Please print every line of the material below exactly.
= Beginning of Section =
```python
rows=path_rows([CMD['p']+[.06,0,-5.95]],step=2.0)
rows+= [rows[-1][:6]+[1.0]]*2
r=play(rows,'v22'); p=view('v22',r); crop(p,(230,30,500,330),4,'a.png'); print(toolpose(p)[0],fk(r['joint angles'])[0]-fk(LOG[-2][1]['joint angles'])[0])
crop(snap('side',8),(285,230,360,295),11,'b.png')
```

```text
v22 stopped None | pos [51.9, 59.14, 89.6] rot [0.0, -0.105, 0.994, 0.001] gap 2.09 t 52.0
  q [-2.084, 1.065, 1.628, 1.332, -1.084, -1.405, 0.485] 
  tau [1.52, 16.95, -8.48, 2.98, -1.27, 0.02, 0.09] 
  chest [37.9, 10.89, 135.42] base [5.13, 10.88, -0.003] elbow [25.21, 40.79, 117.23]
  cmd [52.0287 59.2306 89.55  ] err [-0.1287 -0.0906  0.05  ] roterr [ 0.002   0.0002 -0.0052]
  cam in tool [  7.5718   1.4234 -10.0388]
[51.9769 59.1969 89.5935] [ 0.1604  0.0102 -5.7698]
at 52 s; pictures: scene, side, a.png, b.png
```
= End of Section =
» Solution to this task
```python
rows=path_rows([CMD['p']+[.06,0,-5.95]],step=2.0)
rows+= [rows[-1][:6]+[1.0]]*2
r=play(rows,'v22'); p=view('v22',r); crop(p,(230,30,500,330),4,'a.png'); print(toolpose(p)[0],fk(r['joint angles'])[0]-fk(LOG[-2][1]['joint angles'])[0])
crop(snap('side',8),(285,230,360,295),11,'b.png')
```

```text
v22 stopped None | pos [51.9, 59.14, 89.6] rot [0.0, -0.105, 0.994, 0.001] gap 2.09 t 52.0
  q [-2.084, 1.065, 1.628, 1.332, -1.084, -1.405, 0.485] 
  tau [1.52, 16.95, -8.48, 2.98, -1.27, 0.02, 0.09] 
  chest [37.9, 10.89, 135.42] base [5.13, 10.88, -0.003] elbow [25.21, 40.79, 117.23]
  cmd [52.0287 59.2306 89.55  ] err [-0.1287 -0.0906  0.05  ] roterr [ 0.002   0.0002 -0.0052]
  cam in tool [  7.5718   1.4234 -10.0388]
[51.9769 59.1969 89.5935] [ 0.1604  0.0102 -5.7698]
at 52 s; pictures: scene, side, a.png, b.png
```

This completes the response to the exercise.